What is hick?

What Does hick Mean

The etymology of peasant takes us to the French word balourd , according to what is indicated by the Royal Spanish Academy ( RAE ) in its dictionary. Palurdo is an adjective that is used in a derogatory sense to refer to a gross, rough or illiterate individual .

For example: "The company is in the hands of a hick who always makes the worst decisions" , "Only a hick can say something similar" , "I do not tolerate hick who pretend to discuss issues that are completely unknown . "
Suppose a man tries to communicate with someone on the phone but is unable to do so due to some kind of signal problem. The subject, with the intention of solving the problem, begins to hit the equipment against the ground. Another individual, upon seeing the situation, points out to a friend: "Look at that yokel how he tries to fix his phone ..." . This is a disparaging comment that is offensive.
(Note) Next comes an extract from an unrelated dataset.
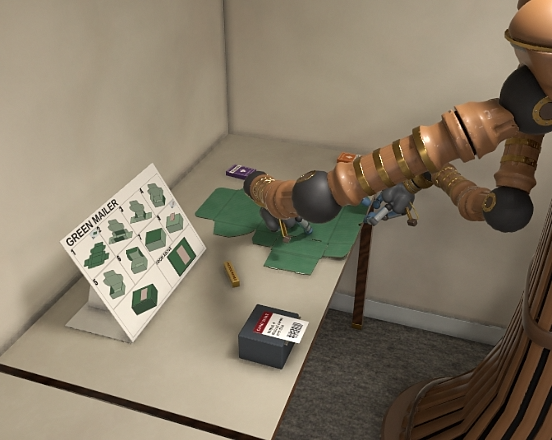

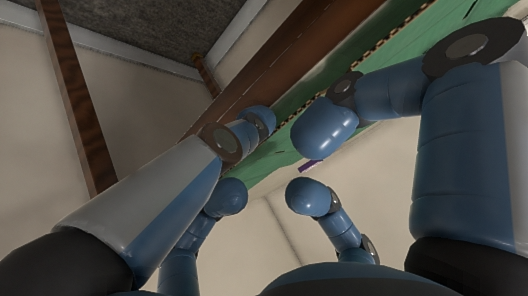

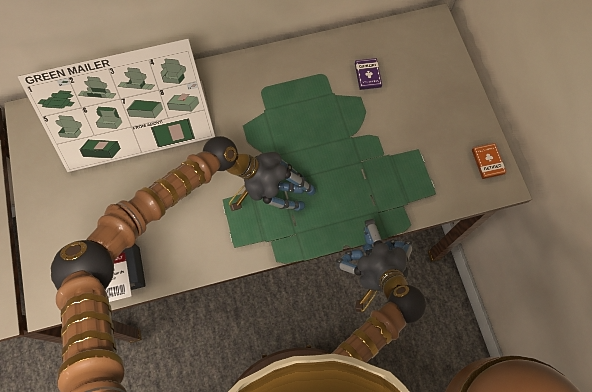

The notion of peasant or peasant is also used with reference to what is proper to one who is rude or ignorant : "The scientist spent more than an hour refuting peasant arguments at the end of his dissertation" , "The peasant justification that the accused gave outraged the relatives of the victim ” , “ There are peasant ideologies that are dangerous for society due to their possible effects ” .
Take the case of a journalist who, after making a report on the environmental degradation of a Caribbean beach, refers to the peasant tourism that destroyed the local ecosystem . Visitors who leave their garbage on the sand, buildings raised meters from the shore without any planning and boats that offer tours but are not controlled by the authorities and pollute with their fuels are mentioned by the reporter as responsible for the problem. .
Since it is a term generally used in a derogatory tone and in everyday speech, a good resource to broaden its definition is to use its synonyms. In this case, we can see a list in which other terms are also presented whose use is limited to certain Spanish-speaking regions and does not always have the same connotations: hick, redneck, ordinary, rough, rough, rough, rough, rude, uncouth and rustic . With regard to its antonyms, we can cite the following: cultured, fine, courteous and exquisite .
The adjective cateto , which can also be used as a noun, has a derogatory meaning in everyday speech to refer to a small-town person. Unfortunately, our language considers that a term that in principle designates those who were born in a town or who live in it serves to be used as an insult. Perhaps the most serious thing is that part of the negative connotation of this pejorative use refers to characteristics that either should not be qualified or we do not find in all individuals of the same origin.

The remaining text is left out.